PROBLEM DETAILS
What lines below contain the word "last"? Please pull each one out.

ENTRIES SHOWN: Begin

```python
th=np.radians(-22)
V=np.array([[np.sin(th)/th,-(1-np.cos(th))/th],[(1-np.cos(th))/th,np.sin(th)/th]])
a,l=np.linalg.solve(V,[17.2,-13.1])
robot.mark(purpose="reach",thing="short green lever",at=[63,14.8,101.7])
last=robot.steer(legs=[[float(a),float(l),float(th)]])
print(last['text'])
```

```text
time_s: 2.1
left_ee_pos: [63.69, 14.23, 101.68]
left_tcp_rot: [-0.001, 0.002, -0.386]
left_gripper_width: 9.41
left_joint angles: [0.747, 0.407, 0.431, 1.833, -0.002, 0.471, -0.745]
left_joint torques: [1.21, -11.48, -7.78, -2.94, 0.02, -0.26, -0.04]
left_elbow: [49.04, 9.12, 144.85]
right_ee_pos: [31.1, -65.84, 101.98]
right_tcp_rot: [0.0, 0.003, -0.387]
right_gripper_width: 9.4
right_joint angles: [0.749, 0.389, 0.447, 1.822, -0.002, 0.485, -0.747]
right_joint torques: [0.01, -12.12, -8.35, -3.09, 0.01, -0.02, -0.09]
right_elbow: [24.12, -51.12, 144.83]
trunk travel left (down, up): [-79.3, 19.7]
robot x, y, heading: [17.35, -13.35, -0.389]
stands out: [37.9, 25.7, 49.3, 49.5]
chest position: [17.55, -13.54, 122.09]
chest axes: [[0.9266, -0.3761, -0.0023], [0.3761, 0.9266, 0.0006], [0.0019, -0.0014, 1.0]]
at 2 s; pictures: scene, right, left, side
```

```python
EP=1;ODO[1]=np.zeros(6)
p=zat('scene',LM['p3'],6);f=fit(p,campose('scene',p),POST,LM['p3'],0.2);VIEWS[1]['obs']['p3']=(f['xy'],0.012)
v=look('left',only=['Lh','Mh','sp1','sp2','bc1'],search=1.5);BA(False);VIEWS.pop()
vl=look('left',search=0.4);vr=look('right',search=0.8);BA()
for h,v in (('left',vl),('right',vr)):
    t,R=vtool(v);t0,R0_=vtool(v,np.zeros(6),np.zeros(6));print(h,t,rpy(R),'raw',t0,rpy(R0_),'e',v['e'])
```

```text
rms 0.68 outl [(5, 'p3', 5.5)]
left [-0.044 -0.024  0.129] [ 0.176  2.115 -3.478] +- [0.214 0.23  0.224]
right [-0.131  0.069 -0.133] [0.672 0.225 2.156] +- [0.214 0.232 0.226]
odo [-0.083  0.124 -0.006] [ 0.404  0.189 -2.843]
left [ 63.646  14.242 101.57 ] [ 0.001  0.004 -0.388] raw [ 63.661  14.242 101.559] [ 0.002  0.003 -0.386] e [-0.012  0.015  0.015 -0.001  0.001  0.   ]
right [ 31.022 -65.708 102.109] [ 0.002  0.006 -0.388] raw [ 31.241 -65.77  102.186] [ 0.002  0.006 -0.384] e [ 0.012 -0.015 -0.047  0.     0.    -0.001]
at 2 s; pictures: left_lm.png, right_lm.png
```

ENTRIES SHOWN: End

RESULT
last=robot.steer(legs=[[float(a),float(l),float(th)]])
print(last['text'])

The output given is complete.